The Rite of the Nivola (in Italian Rito della Nivola) is a Catholic liturgical rite (part of the Ambrosian Rite) as well as a historical reenactment that is celebrated yearly in the Duomo (Cathedral) of Milan, Italy; the tradition dates back to the 16th century and was initiated by Carlo Borromeo. It is a celebration of the "Santo Chiodo" (Holy Nail), purportedly a nail from the True Cross, which is regarded as the most important relic owned by the Archdiocese of Milan. The relic is also known as the "Santo Morso" (Holy Bridle), as it is in fact shaped in a way that may resemble a part of a bridle. It is preserved in the apse of the Cathedral, in a case inside a tabernacle, about 45 m above the ground.

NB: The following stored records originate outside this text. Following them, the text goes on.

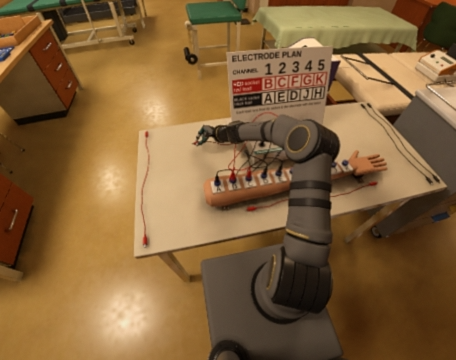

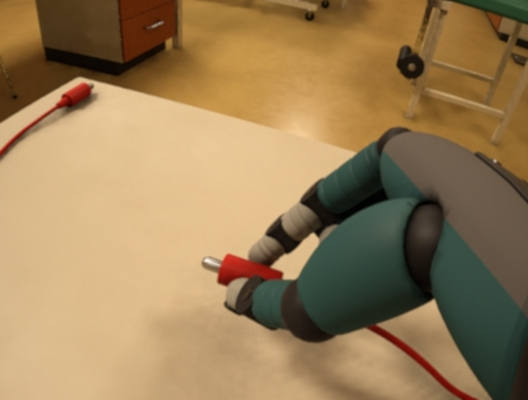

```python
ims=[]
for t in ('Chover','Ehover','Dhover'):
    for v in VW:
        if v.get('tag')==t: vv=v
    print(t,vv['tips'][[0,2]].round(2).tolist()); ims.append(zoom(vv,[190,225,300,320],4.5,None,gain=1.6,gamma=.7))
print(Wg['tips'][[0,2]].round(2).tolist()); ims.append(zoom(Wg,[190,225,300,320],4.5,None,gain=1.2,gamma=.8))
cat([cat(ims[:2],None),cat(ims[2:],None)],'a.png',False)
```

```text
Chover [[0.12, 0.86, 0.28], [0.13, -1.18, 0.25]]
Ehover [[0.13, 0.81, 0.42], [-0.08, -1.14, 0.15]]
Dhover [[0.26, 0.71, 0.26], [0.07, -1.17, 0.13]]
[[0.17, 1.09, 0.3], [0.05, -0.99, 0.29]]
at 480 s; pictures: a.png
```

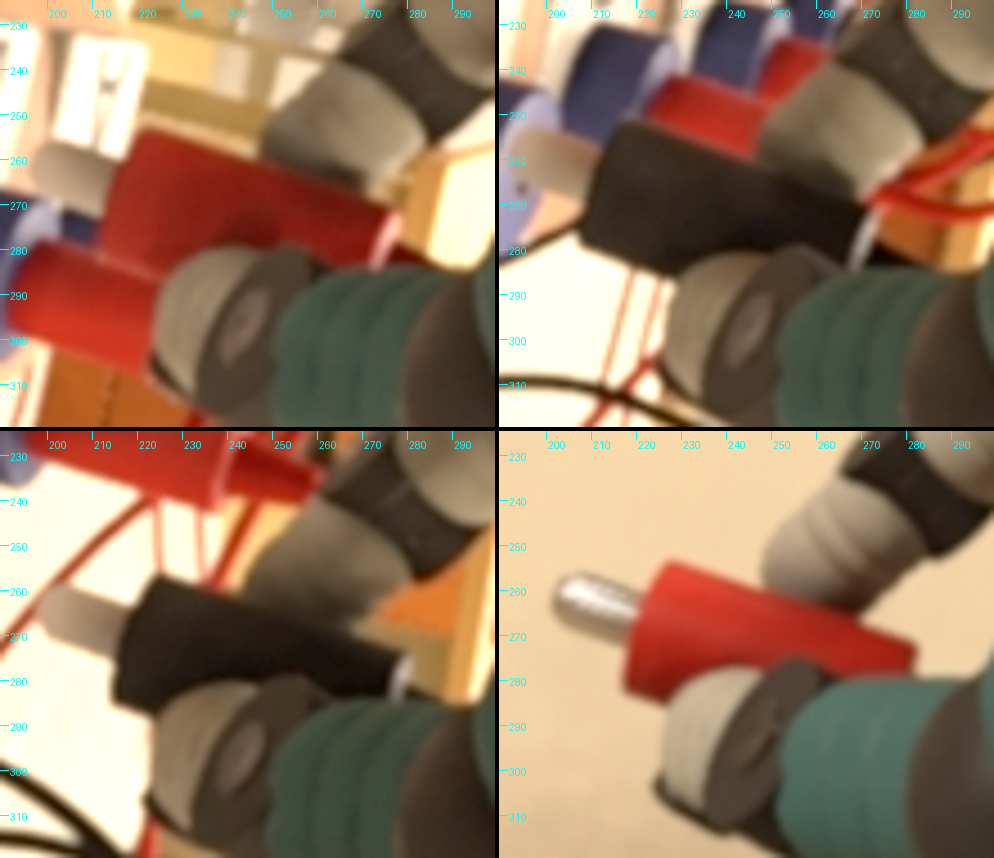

By chance, the rite is not named after the relic; rather, it owes its name to the Nivola (/'ni-ula/, Lombard for "cloud"), a sort of lift shaped like a cloud, that is used during the rite by the Archbishop to reach the tabernacle of the Holy Nail. This Nivola itself dates back at least to the 16th century, and its design or realization are sometimes credited to Leonardo da Vinci. It is composed of a large basket, 3 m long and about as wide, weighing about 800 kg, and lifted by hoists. The decorations of the lift, comprising drapes and paintings of angels and cherubs, were added over time; the paintings, in particular, were reportedly created in 1612 by the Milanese painter Paolo Camillo Landriani. In origin, the Nivola was operated by two dozens of men from the roof of the Duomo; nowadays, it has been mechanized.

The Rite of the Nivola is traditionally celebrated once a year. The tradition was established by Carlo Borromeo, who chose to celebrate the rite on May 3 (feast of the Invention of the Holy Cross), a date that was kept until the mid 20th century; it was later changed to September 14 after Pope John XXIII abolished the May 3 holiday.

The rite is open to the public but a reservation is needed, to be acquired from the Veneranda Fabbrica del Duomo offices. There are two days a year when the Nivola can be seen in action; when the Holy Nail is retrieved from its case, on September 14, and when it is put back, about two weeks later.